Despite Economy, Fewer Taking a Vacation from Vacation
The allure of the “stay-cation” trend seems to be wearing off. While most travelers aren’t breaking the bank on exotic vacations, they are venturing out of their own back yards. Despite high prices at the pump and costly hotel rooms, this summer has people planning less expensive outings such as beach getaways, visiting historical landmarks and spending time in the great outdoors.
We conducted a recent online poll about road trip preferences and budgetary concerns. Over 500 would-be travelers responded. According to the results, lodging takes up the largest part of their budget, followed by travel costs, food, activities, and shopping, respectively. This year, hotel rates are up 5 to 10 percent, depending on the amenities. Plus, gas costs between $3.40 and $4.20 per gallon on average, more than $1 higher than last year, proving that travel costs are taking a larger chunk out of the wallet.
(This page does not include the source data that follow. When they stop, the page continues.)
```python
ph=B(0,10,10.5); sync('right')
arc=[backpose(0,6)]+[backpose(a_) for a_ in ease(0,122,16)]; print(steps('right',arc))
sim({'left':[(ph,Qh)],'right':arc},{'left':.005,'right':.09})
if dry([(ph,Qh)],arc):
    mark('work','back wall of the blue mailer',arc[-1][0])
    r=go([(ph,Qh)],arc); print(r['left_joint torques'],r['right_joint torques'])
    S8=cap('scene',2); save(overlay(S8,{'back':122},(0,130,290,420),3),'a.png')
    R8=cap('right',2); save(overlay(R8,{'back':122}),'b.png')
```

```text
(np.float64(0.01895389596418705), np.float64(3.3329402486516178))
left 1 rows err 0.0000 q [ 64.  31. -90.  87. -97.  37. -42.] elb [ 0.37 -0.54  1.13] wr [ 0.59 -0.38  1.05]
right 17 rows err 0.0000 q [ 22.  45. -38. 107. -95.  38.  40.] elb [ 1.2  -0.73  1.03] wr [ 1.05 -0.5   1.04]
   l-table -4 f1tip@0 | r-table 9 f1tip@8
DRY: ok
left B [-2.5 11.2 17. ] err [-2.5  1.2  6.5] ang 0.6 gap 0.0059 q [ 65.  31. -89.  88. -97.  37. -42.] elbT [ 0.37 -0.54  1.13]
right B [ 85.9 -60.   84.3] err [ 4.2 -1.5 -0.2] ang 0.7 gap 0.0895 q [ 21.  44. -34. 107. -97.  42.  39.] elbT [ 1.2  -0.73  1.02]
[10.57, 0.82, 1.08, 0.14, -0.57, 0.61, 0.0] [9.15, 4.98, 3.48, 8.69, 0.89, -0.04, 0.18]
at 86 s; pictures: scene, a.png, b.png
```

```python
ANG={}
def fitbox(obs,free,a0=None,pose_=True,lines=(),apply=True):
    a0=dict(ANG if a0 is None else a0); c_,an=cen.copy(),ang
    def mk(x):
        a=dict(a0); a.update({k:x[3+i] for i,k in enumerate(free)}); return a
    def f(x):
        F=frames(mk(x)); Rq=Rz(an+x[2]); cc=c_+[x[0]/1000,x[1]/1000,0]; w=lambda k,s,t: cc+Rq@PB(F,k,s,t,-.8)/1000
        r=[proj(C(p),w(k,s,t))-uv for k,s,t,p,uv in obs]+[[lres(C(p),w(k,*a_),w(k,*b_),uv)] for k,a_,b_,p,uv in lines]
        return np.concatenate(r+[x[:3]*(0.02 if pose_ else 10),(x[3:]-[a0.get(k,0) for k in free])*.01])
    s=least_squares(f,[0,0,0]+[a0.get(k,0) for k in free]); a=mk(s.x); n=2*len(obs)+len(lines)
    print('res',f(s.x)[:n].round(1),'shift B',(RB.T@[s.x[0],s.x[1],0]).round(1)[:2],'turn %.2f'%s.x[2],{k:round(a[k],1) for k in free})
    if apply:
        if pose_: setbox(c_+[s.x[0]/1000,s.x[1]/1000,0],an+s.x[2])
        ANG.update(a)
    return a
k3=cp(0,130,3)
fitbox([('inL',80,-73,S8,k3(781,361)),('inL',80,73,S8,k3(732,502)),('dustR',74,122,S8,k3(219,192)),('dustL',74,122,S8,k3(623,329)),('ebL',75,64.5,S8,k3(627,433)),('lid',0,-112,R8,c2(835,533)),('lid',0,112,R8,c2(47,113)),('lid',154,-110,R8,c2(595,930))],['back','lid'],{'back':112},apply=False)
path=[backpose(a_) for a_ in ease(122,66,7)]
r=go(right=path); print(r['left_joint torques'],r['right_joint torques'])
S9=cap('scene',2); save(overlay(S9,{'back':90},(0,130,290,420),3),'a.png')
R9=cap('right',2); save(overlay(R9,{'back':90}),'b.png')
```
Unfortunately for souvenir shop owners, survey respondents ranked shopping as the lowest cost in their vacation budget. Vacationers may be trading off the shopping sprees and trinket hunting in order to make up for the cost of places to stay and gas prices. In this economy sacrifices have to be made, and it appears shopping is where travelers are choosing to do so.
The Beach Beats the Ballgame
Nearly 40 percent of the poll respondents listed relaxing on the beach as the top activity on their ideal summer road trip. A beach trip may be popular during these trying and unstable economic times because it often takes less planning and can be very relaxing too.
Seeing landmarks and historical sights, and hiking and camping both made the list for 18 percent of respondents. These options could be second and third because of their lower costs. Both camping and visiting landmarks are big draws for family vacations too. According to a survey done by American Express, nearly 70 percent of people traveling this summer will be doing so with immediate family, up almost 30 percent from last year.
Only 12 percent of respondents plan on visiting relatives or friends. Though this option saves money, travelers may be saving this for the holidays. (No doubt a disappointing result for many mother-in-laws.)
Going to an amusement park/ballgame/attractions—while these activities are popular, they are not the primary motivation for choosing a destination. Money and planning effort may be keeping some families off the roller coaster this year.
Travelers are spending more this year, but keeping an eye on excessive transportation costs, according to AOL’s Great Big 2011 Summer Travel Poll. Instead of spending significant dollars on getting to a destination, vacationers are spending money on actually doing things, like visiting national parks.
No matter the vacation choice, the open road seems likely to be more congested this summer. Even with higher gas prices and more expensive hotel rooms, don’t be surprised to see more cars on the highway, more crowded airplanes, and more of your fellow travelers at parks, historical sites and the seashore.